Nous nous devons de protéger nos enfants et de faire un bon usage des fonds publics. Je partage votre constat, madame Hervieu. D’abord, la protection des enfants ne devrait jamais être subordonnée à une exigence de rentabilité. Deuxièmement, à l’heure où, suivant un sondage Elabe de février 2024, pour 15 % des Français, la diminution du nombre d’enfants s’explique par les difficultés qu’ils rencontrent lorsqu’ils cherchent des solutions de garde pour les enfants en bas âge, il est important d’examiner ensemble le modèle économique et la qualité de l’accueil.
Nous partageons plusieurs objectifs : assurer un accueil de qualité, favoriser la pratique de prix raisonnables, instaurer des conditions de travail adéquates. J’ai engagé ou soutenu des projets de décrets en ce sens et je suis favorable à l’esprit de la présente proposition.
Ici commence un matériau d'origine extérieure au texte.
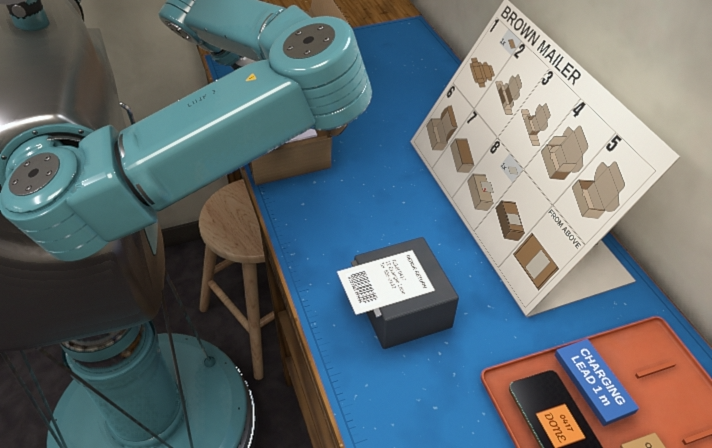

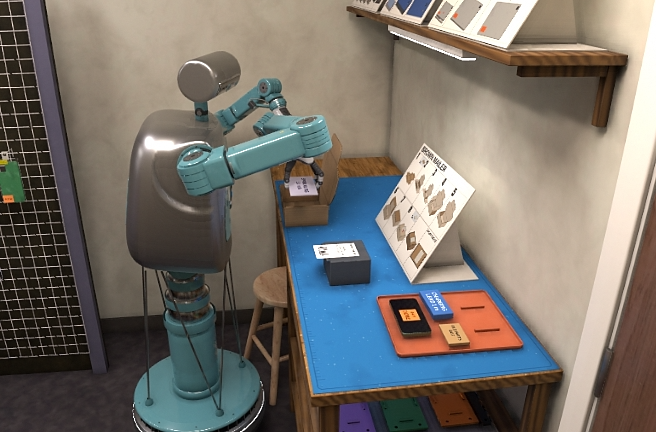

Autres objectifs communs : éviter la financiarisation excessive du secteur et garantir la qualité de la formation des professionnels et de la prise en charge des enfants, quel que soit le mode d’accueil – public, privé ou associatif.
La création du service public de la petite enfance constitue une formidable occasion d’y parvenir et, bien sûr, nous ne ferons rien sans le concours de professionnels suffisamment nombreux et formés.
Votre proposition apporte d’utiles compléments à nos démarches et, malgré quelques réserves relatives à la rédaction du texte dont j’ai déjà fait état, je considère favorablement l’intention dont elle procède.
Je vous propose de bâtir une société dans laquelle chaque enfant bénéficiera d’un accueil de qualité, chaque professionnel exercera dans des conditions dignes et chaque famille pourra faire confiance aux structures qui prennent soin de leurs enfants.
Mes derniers mots seront pour les parents et les élus de nos territoires. Dans le contexte que nous connaissons, que chacun d’entre eux entende bien notre message d’engagement transpartisan, qui vise un seul objectif : le bien-être de nos enfants ! »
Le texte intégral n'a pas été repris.